Довольно долго армия ограничивалась зеленым и белым цветами. Но теперь стала использовать синий – цвет двух величайших побед на своей территории. Синие мундиры против красных английских в Войне за независимость. Синие северяне против серых южан во время Гражданской войны.
Джон проверил орденские планки, дабы убедиться, что они выстроены в надлежащем порядке – военные не допускают ни малейших ошибок, – взял форменную фуражку и ушел, предварительно выслушав одобрительное мурлыканье Самоволки.
Он подъехал на внедорожнике к госпиталю для ветеранов, и его отвели в отделение, где находились те, кто утратили память. По пути Пуллер встретил множество отдававших ему честь солдат, которые сидели в креслах, лежали на носилках или передвигались на костылях и в ходунках. Все они достойно и с честью служили своей стране, а теперь оказались здесь, в последнем месте дислокации в своей карьере: в доме престарелых, предоставленном им Дядей Сэмом.
Здесь эскорт оставил его одного, и Джон постучал в дверь. Немного подождав, вошел.
Палата была небольшой, и вещей оказалось совсем немного; главной являлась кровать, на которой лежал старик. Джон Пуллер-старший.
Прежде отец, увидев Пуллера, рявкал: «Старпом, что вы здесь делаете?» Джон не являлся его старшим помощником, но всегда подыгрывал отцу, потому что врачи говорили, что для старика так лучше.
Но то было раньше.
Теперь же все кардинально изменилось.
Отец лежал в постели, свернувшись калачиком.

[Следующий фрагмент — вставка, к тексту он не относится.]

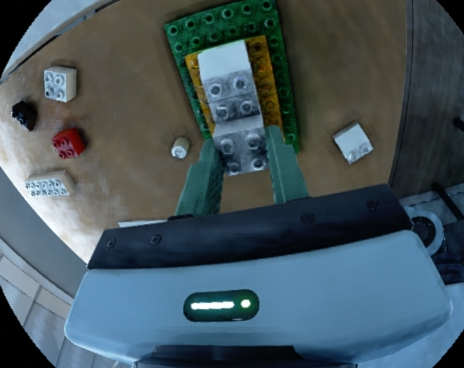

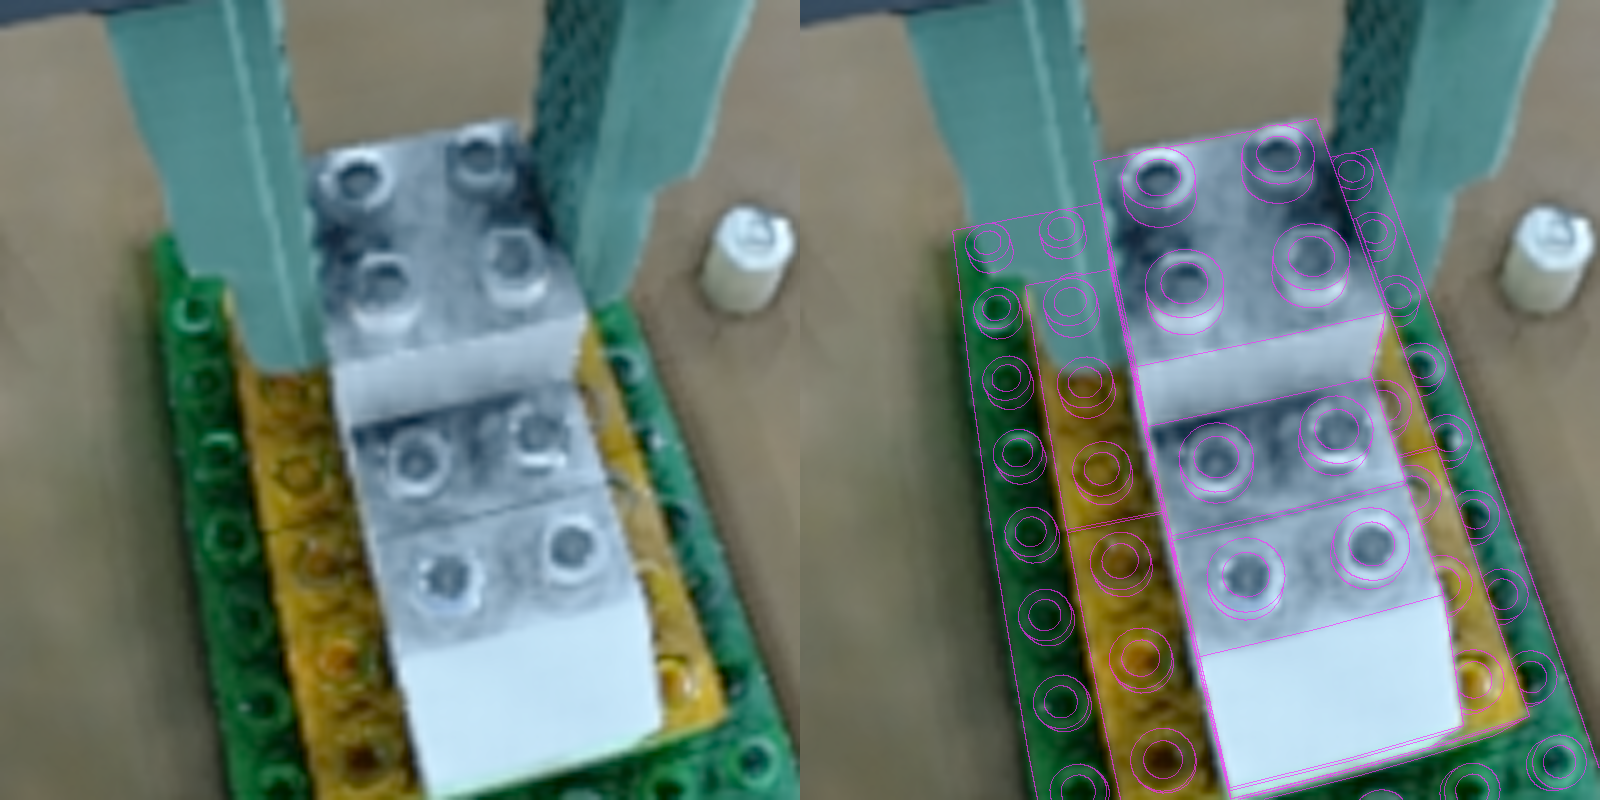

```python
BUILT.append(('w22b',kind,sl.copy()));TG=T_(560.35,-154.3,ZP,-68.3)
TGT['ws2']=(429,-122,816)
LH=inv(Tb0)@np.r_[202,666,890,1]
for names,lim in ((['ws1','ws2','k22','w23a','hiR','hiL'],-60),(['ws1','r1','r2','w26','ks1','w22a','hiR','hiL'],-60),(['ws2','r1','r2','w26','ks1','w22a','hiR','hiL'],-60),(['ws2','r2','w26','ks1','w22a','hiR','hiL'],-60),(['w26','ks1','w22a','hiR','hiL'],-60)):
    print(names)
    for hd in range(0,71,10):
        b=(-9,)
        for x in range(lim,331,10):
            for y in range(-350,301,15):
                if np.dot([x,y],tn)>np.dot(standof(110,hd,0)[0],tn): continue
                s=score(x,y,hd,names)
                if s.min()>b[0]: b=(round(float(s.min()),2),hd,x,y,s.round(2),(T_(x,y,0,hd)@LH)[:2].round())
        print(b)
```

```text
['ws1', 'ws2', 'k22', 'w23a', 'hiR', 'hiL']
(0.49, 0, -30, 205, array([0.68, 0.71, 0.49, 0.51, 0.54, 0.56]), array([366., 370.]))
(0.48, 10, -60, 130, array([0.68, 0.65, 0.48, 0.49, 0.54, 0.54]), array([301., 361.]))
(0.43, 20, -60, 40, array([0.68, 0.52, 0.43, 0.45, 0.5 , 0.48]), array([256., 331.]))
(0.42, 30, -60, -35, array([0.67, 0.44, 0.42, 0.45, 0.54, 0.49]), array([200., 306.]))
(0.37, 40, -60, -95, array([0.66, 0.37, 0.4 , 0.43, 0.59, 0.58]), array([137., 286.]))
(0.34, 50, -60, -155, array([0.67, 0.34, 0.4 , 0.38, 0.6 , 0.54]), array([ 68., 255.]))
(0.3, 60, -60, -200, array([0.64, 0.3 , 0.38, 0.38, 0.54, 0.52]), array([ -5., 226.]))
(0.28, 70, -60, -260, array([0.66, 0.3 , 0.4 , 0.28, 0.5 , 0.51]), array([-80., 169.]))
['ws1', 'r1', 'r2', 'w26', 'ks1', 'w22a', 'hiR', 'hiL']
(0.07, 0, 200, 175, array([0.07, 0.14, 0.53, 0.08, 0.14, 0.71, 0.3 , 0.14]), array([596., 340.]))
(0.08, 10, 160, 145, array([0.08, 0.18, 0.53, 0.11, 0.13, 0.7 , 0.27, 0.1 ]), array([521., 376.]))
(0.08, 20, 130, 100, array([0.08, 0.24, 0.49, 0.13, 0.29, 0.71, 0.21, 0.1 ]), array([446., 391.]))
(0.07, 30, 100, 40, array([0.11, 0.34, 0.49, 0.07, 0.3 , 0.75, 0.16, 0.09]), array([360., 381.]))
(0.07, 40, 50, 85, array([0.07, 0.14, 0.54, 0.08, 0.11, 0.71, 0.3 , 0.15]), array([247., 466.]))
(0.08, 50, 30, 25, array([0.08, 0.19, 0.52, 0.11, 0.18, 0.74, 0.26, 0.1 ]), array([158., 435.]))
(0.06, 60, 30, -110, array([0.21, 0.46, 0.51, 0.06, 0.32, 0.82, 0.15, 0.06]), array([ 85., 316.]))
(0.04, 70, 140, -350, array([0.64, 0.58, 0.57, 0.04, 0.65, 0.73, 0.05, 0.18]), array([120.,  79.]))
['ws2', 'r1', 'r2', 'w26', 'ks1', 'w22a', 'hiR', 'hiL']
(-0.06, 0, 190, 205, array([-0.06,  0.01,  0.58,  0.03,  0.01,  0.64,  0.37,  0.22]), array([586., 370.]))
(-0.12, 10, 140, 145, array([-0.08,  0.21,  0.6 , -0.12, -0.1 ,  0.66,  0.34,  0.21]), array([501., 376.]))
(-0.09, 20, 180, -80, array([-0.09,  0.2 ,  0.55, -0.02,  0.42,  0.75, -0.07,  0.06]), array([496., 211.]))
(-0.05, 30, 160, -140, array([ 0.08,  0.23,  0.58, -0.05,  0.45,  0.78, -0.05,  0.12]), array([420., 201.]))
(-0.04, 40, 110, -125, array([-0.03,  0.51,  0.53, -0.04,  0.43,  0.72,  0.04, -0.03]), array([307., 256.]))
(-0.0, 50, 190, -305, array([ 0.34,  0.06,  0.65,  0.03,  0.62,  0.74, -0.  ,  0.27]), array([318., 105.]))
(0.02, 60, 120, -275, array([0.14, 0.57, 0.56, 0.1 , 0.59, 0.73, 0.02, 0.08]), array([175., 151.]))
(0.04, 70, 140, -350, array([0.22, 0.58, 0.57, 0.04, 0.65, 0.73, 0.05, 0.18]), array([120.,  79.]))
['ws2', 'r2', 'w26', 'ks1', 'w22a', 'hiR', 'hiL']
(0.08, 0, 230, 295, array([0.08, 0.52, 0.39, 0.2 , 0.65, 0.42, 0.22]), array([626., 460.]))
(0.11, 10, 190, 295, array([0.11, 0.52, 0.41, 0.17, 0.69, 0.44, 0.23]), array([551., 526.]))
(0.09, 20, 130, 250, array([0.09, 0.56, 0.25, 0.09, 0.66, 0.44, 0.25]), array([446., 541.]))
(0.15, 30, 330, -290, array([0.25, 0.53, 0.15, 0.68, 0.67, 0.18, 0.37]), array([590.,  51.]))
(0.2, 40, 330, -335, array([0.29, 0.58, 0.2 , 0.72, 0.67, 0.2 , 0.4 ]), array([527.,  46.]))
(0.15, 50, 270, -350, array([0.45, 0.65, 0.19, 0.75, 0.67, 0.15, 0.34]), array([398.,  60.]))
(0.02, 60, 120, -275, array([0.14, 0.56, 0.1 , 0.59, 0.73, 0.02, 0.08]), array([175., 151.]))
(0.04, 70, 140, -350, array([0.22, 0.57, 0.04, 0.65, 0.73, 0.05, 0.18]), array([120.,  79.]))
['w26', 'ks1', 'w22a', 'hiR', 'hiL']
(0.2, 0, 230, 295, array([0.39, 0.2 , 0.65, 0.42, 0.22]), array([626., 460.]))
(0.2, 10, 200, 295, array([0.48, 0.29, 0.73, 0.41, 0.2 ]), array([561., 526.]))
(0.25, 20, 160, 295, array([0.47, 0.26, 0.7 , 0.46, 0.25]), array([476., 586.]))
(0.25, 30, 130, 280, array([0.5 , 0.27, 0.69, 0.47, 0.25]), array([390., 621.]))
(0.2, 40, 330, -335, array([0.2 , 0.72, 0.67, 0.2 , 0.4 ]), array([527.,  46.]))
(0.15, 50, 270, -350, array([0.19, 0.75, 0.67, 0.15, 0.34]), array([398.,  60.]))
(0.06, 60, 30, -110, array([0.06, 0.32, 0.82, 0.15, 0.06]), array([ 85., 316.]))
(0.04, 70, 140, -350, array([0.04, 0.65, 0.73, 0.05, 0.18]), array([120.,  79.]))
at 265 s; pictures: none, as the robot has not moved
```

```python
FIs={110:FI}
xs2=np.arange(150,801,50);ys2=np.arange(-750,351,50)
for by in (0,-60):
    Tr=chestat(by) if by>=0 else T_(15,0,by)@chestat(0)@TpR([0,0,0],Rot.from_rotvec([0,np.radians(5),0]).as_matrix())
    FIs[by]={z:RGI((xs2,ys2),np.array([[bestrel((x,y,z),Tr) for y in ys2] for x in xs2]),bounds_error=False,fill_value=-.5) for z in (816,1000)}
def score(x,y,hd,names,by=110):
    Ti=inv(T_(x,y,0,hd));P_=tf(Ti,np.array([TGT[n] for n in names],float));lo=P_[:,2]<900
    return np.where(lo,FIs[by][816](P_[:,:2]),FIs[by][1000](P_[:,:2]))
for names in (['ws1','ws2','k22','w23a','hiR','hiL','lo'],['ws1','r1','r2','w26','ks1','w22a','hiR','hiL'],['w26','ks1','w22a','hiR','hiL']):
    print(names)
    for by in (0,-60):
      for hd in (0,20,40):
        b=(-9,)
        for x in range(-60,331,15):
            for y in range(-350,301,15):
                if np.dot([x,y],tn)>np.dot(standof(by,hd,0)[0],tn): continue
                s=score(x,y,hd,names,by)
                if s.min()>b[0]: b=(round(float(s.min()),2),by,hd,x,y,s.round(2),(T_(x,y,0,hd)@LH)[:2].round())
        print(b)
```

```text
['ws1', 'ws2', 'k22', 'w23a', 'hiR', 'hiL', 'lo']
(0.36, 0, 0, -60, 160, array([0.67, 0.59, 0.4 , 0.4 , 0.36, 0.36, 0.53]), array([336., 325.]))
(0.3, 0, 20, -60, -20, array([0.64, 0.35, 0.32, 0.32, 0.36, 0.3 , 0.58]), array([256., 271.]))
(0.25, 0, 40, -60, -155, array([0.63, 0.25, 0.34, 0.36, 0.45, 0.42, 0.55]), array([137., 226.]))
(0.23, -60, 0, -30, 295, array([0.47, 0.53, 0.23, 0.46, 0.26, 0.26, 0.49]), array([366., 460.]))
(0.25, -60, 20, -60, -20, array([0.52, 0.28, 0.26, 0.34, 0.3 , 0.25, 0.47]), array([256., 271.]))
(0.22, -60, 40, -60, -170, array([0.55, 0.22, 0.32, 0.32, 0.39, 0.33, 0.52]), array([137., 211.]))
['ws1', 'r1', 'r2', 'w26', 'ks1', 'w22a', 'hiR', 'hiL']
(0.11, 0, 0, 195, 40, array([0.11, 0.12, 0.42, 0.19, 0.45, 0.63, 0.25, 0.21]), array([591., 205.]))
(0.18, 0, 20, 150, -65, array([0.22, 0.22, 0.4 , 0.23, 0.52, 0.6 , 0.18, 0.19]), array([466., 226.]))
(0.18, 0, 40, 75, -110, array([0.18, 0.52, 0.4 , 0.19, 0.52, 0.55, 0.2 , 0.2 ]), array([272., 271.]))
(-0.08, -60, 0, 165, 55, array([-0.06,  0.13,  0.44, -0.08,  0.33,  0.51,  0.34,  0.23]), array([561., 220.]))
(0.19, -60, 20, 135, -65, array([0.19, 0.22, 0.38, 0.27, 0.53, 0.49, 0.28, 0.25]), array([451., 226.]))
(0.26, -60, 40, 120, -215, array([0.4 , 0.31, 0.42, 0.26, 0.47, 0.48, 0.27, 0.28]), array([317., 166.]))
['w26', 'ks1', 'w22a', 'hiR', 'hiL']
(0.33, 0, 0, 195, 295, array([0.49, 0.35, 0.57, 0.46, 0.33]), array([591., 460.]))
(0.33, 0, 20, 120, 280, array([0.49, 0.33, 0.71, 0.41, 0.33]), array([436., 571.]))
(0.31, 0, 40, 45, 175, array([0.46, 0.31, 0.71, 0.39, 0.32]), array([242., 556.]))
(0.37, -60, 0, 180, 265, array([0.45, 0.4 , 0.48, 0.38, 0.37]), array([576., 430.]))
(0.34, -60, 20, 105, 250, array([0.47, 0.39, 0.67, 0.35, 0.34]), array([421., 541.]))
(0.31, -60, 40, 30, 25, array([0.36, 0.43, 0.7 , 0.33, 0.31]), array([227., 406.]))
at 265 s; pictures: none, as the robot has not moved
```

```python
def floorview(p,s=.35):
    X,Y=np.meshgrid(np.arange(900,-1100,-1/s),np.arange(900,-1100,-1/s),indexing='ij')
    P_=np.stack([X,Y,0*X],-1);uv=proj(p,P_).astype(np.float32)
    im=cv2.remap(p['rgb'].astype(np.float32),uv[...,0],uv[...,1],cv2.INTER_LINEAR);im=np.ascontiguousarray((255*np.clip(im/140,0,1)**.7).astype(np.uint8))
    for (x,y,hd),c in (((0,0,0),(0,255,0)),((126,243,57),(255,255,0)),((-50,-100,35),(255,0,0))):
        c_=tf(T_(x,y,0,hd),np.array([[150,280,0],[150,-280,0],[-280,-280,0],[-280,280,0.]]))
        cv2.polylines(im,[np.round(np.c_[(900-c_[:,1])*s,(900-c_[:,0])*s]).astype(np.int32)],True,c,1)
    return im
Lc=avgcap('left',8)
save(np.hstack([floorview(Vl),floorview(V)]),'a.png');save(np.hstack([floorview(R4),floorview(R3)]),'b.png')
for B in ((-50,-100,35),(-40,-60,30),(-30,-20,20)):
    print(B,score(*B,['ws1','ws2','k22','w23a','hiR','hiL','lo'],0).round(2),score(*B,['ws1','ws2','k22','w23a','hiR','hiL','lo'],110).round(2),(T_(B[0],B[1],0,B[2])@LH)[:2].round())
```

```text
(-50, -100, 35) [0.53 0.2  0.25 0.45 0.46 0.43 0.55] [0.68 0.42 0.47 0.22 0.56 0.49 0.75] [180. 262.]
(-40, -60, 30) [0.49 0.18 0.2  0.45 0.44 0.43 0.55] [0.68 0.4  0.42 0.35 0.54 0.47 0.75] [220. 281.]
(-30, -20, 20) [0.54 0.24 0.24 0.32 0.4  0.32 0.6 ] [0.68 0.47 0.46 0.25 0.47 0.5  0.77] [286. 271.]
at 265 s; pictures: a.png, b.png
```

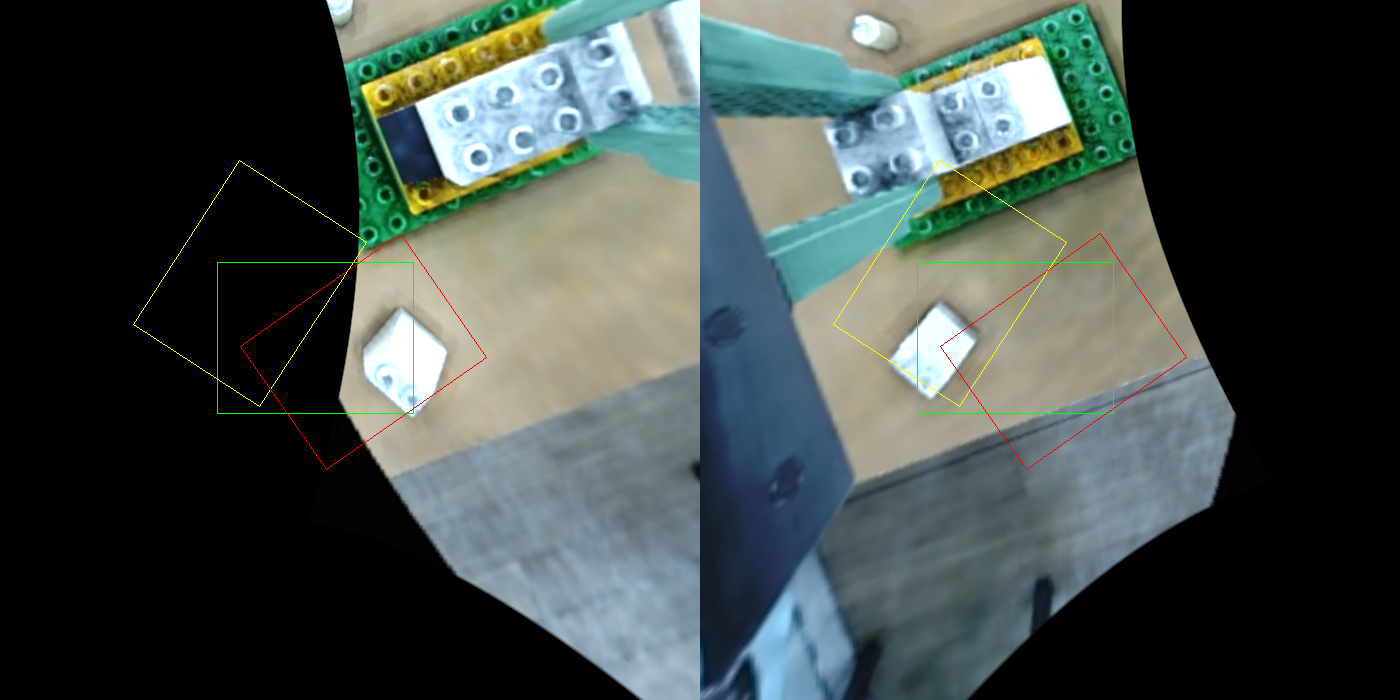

Прежде его рост составлял шесть футов и три дюйма, но болезнь и возраст отняли у него несколько дюймов. Он почти полностью облысел, если не считать нескольких пучков волос цвета облаков. На нем была не повседневная военная форма и не синий мундир, а больничные штаны и белая футболка, из выреза которой торчали белые завитки волос.
Джон обошел кровать, чтобы оказаться напротив отца. Он стоял перед ним по стойке смирно и смотрел на человека, который участвовал в том, что он появился на свет, снабдил половиной ДНК и другими вещами, хорошими и не очень.
– Докладываю, сэр, – сказал Пуллер немного нерешительно.
Он не рассчитывал на ответ. Во время пяти последних визитов отец даже ни разу не проснулся.